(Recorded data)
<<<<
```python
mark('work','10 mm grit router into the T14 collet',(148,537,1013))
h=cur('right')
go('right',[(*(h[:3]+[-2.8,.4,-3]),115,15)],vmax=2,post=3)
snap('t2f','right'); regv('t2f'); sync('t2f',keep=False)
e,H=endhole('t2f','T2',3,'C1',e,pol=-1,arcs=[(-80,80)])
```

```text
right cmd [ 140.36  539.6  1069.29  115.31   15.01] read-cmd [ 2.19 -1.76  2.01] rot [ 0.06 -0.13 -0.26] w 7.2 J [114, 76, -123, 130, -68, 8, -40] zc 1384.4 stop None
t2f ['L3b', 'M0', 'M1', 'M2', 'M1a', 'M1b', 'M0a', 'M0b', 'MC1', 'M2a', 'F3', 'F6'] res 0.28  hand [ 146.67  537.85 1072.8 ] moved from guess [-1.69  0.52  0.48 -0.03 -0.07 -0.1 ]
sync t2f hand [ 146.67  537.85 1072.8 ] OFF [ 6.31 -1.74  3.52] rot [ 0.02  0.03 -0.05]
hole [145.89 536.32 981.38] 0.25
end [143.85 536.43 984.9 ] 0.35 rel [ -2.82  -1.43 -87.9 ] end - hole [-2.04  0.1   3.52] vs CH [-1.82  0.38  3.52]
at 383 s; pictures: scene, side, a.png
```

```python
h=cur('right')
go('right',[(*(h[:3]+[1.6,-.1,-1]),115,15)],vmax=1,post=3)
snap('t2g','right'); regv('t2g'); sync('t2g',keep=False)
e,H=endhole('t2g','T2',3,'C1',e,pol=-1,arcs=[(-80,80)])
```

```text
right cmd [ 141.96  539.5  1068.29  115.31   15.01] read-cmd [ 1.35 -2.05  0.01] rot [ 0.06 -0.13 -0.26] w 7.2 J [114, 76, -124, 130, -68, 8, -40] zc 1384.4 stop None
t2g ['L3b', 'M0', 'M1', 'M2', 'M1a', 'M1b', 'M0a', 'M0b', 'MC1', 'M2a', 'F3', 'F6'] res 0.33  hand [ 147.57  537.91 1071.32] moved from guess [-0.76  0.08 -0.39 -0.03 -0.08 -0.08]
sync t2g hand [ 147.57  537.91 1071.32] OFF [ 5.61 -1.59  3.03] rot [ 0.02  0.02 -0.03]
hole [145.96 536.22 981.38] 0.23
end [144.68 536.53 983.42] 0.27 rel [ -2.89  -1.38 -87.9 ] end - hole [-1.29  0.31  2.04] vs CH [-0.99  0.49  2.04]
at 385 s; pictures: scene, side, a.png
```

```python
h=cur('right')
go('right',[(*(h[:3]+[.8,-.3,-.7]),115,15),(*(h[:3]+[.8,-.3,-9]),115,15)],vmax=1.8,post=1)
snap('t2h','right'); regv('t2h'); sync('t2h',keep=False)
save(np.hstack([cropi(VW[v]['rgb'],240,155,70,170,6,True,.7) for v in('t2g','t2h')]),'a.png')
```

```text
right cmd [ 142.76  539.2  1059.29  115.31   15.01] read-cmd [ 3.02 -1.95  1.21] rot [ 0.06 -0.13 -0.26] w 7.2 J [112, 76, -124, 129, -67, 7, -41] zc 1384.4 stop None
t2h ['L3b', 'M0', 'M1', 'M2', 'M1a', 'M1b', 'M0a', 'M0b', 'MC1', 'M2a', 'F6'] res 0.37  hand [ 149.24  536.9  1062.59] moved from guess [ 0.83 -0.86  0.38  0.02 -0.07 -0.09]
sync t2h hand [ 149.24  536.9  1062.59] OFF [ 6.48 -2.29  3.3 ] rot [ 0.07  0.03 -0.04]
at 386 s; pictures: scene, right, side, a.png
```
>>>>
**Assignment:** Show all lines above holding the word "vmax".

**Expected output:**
go('right',[(*(h[:3]+[-2.8,.4,-3]),115,15)],vmax=2,post=3)
go('right',[(*(h[:3]+[1.6,-.1,-1]),115,15)],vmax=1,post=3)
go('right',[(*(h[:3]+[.8,-.3,-.7]),115,15),(*(h[:3]+[.8,-.3,-9]),115,15)],vmax=1.8,post=1)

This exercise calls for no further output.